Car la voilà, cette surprise, ce roman parle surtout d’un jeune homme atypique, considéré par tous dès son enfance comme un abruti, qui va petit à petit laisser la place à un héros.
Justin Taradol, dit Gribouille, n’a rien pour lui. Physique ingrat, capacités intellectuelles apparemment limitées, il est la risée de tous.
Orphelin très tôt, il n’a qu’un excellent ami, qui disparait lui aussi sans laisser de traces du jour au lendemain, le laissant dévasté.
A 20 ans, il est exempté du service militaire pour « faiblesse mentale ».
Mais lorsque la guerre éclate, il décide de s’engager.
Justin Taradol est l’archétype du héros pur, innocent, le chevalier idéal prêt à servir, et pour qui s’ouvrira peut-être le périlleux chemin vers le Graal.
Pierre Coutras n’expose pas ici ses habituelles critiques du système, des lois et des règlements, même si la séquence des formalités d’engagement que doit subir Gribouille est un morceau d’anthologie.
Non. Ici, le principal sujet, c’est la différence entre ce qui motive un humain dans sa manière d’agir, et ce qu’en perçoivent « les autres ».
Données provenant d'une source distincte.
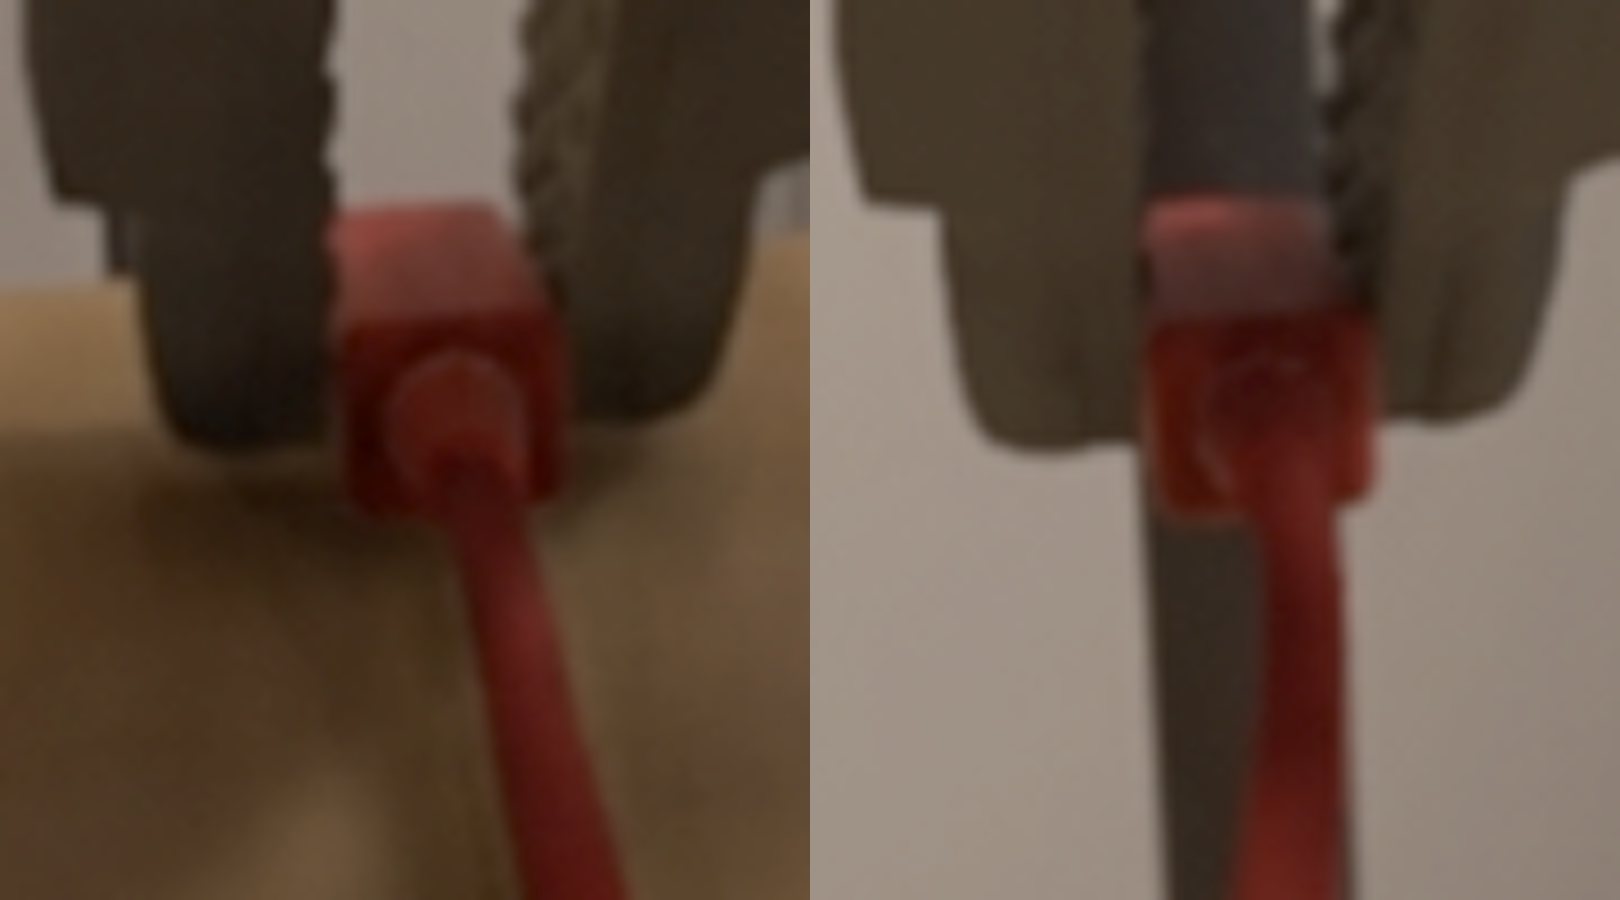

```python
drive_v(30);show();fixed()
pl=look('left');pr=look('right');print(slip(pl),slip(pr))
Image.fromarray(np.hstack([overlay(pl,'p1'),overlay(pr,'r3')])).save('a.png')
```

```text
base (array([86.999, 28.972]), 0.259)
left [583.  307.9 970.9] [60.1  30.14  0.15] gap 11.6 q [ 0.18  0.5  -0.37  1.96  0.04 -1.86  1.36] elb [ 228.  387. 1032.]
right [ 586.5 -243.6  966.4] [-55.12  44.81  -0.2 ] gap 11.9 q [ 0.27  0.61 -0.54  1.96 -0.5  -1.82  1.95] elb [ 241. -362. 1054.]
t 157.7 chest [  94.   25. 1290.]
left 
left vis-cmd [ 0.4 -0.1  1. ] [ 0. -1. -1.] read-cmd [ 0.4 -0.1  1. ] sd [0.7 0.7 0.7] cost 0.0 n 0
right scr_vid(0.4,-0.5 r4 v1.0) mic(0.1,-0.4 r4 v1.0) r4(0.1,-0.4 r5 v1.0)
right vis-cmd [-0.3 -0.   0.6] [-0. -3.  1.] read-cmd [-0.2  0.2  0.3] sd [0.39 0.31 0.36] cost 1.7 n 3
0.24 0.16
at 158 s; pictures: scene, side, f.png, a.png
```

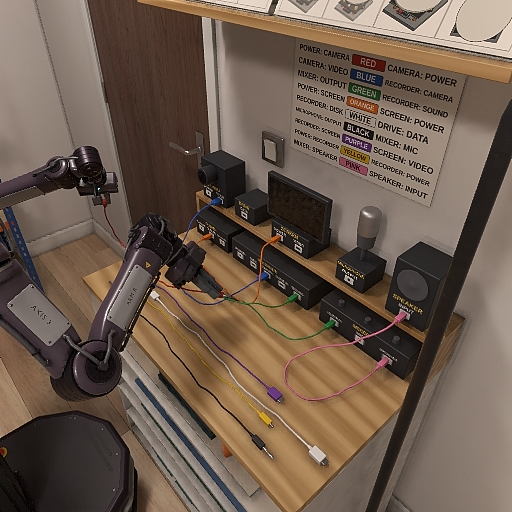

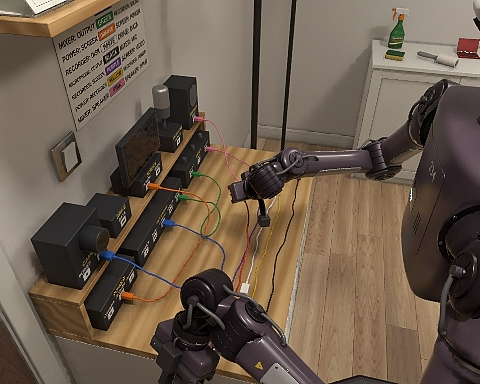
Au travers des déboires de son héros, Pierre Coutras livre une analyse très fine de la facilité avec laquelle on est jugé, catalogué, ostracisé.
Quoi que fasse ou que dise Gribouille, il est critiqué, jusqu’à ce que la vie enfin lui rende justice…
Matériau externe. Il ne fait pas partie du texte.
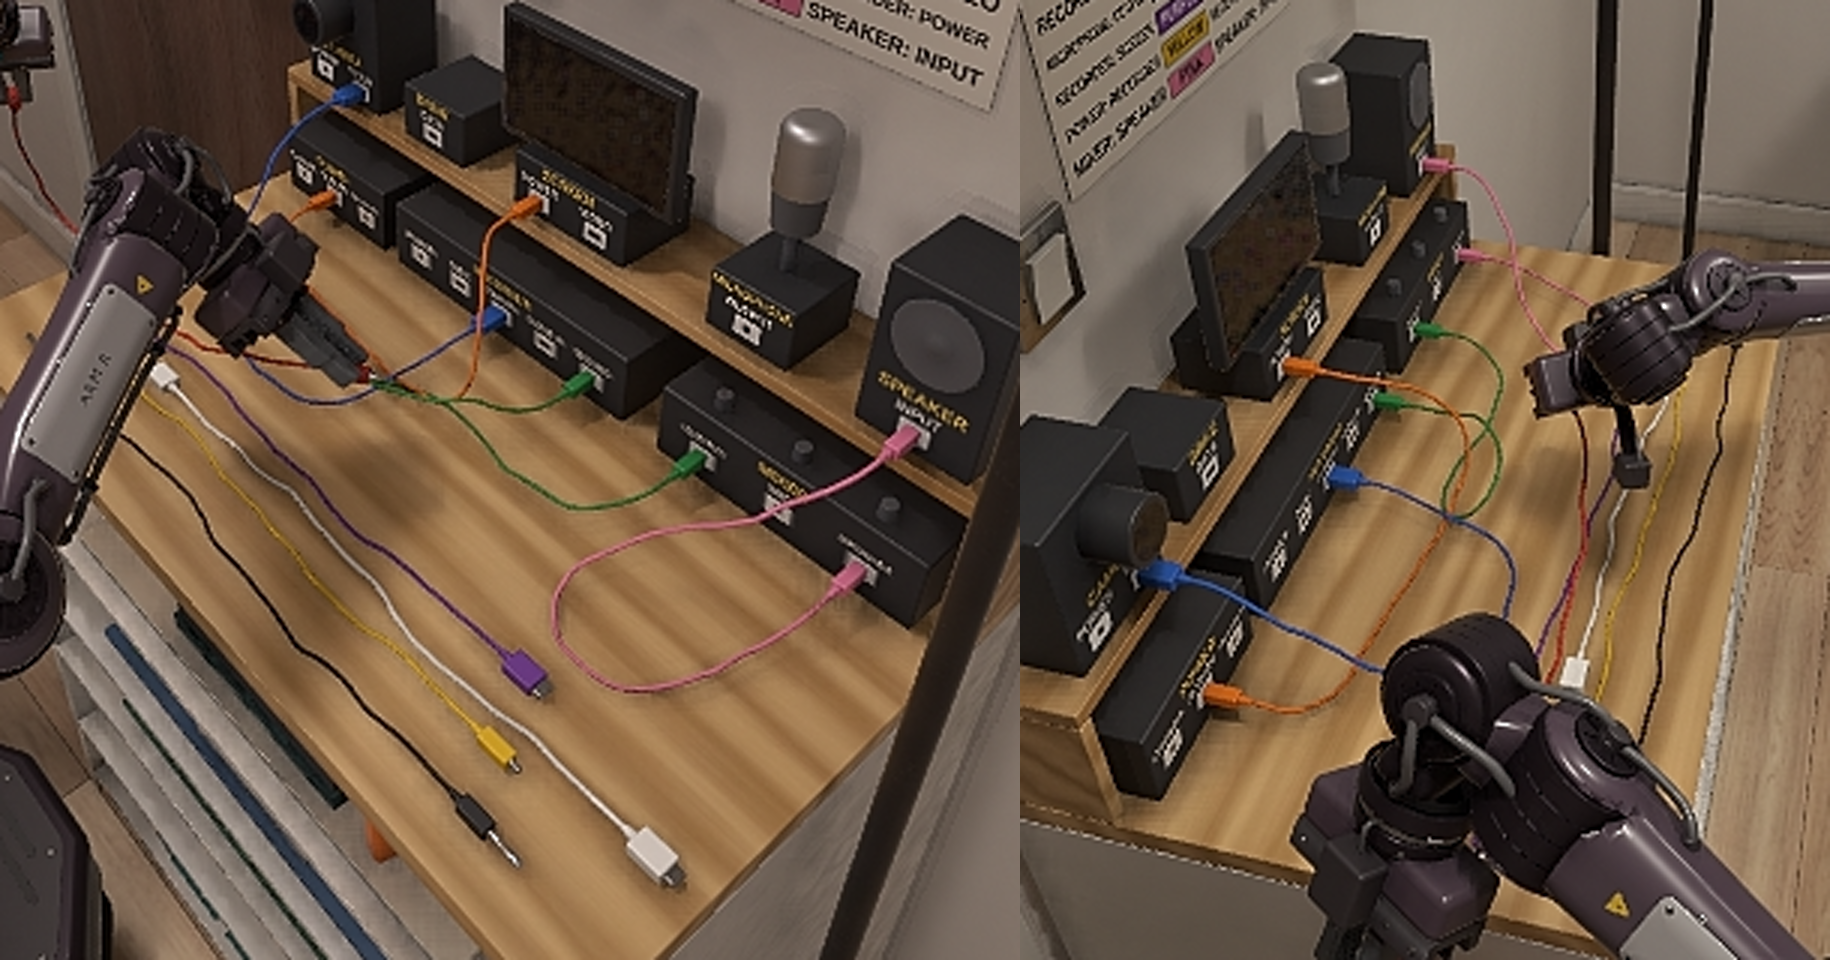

Car tout finira bien… enfin, ça grince un peu, quand même… Est-on vraiment satisfait de voir Gribouille, enfin, Monsieur Taradol, devenir quelqu’un de « normal » ???
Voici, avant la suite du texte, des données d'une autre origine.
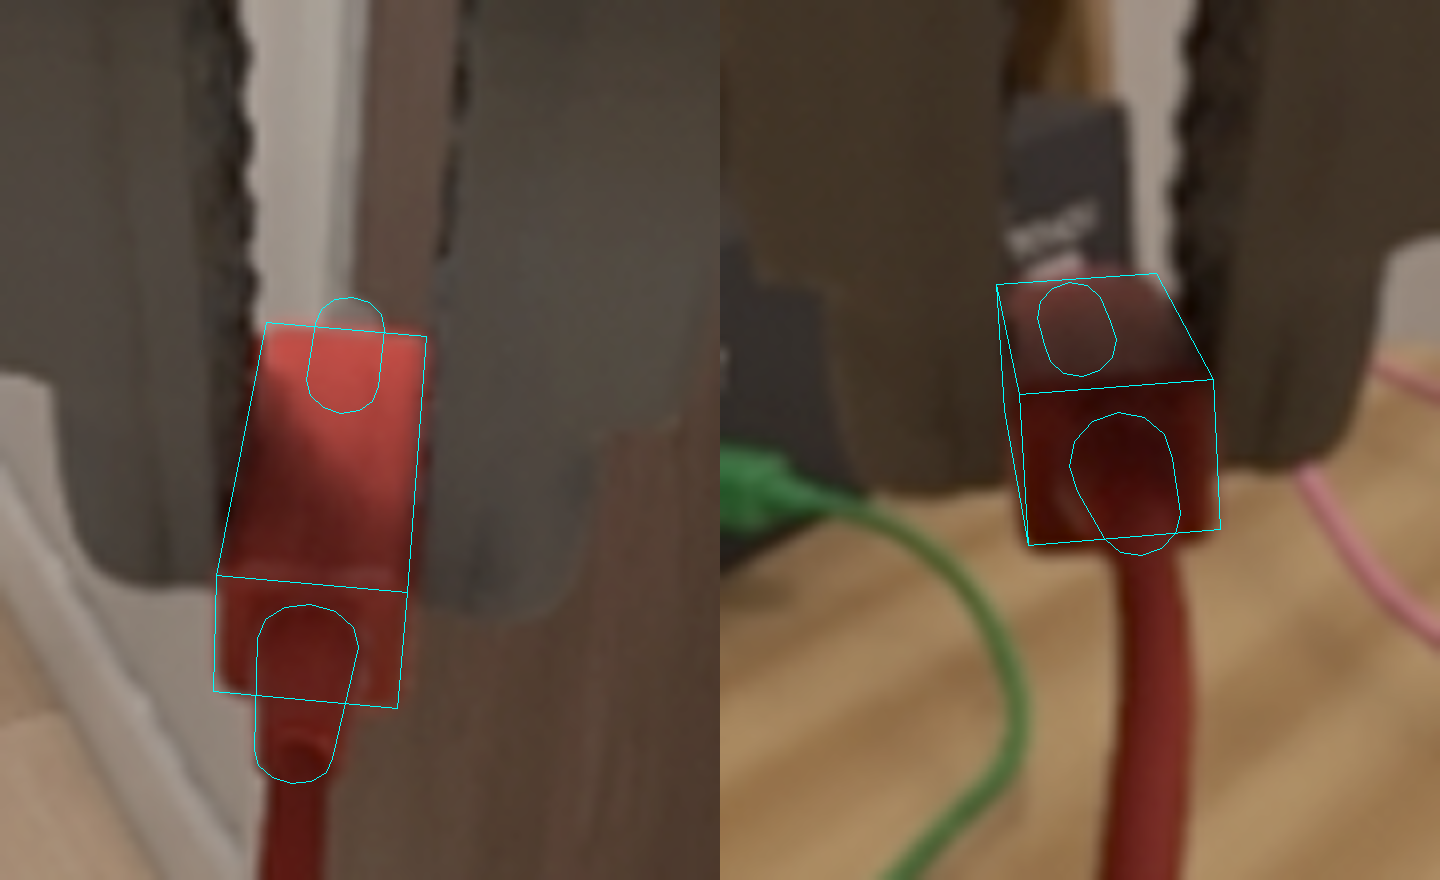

Publié dès la fin de la grande guerre, le roman est réédité en 1930, enrichi des illustrations de A.-U. Perruche, en couverture, et au fil du texte.
L’Agenda de 1930, au jeudi 3 avril, nous apprend que c’est sur les conseils de sa mère que Pierre Coutras « décide tout d’un coup de rééditer les « Tribulations d’un Poilu » avec les dessins de Perruche »
Ces illustrations typiques des années 30 apportent beaucoup de charme à la lecture, et j’aurais aimé en savoir plus sur la relation entre Pierre Coutras et son illustrateur, mais cela viendra peut-être un jour ?
Voici tout ce que j’ai trouvé sur internet, en espérant qu’il s’agit de la bonne personne :
Albert Perruche
Matricule de l’Ecole des Beaux-Arts : 6745. Albert Perruche, né à Avignon (Vaucluse) le 7 juin 1891, élève de l’École régionale d’architecture de Marseille (en décembre 1911), admis en 2è classe le 30 décembre 1911, obtient une mention en exercices d’histoire de l’architecture et 2 2è mentions en éléments analytiques pour un total de 3 valeurs entre le 23 janvier et le 23 juillet 1912 (Archives nationales de France, 19920445/126, feuille de valeurs)
En conclusion, si j’ajoute à tout cela un style alerte, léger, humoristique, et beaucoup d’érudition (la seule lecture de Gribouille est le Dictionnaire Larousse, dont il ne se sépare jamais), un héros sensible et émouvant, un effroyable guerre et une belle histoire d’amour, je trouve ces « Tribulations d’un Poilu » très réussies.
Et si vous ne les avez jamais lues, ou si vous les avez oubliées, j’espère vous avoir donné envie de les lire ou relire.
Poursuivons notre parcours initiatique… Nous avons déjà vu le Mat (ou le Fou) associé à un autre roman, mais il s’impose à nouveau ici, symbole de l’innocent qui à tout à découvrir.
Muni d’un maigre bagage, et harcelé par un animal, il garde confiance en l’avenir et avance sur le chemin de la Connaissance.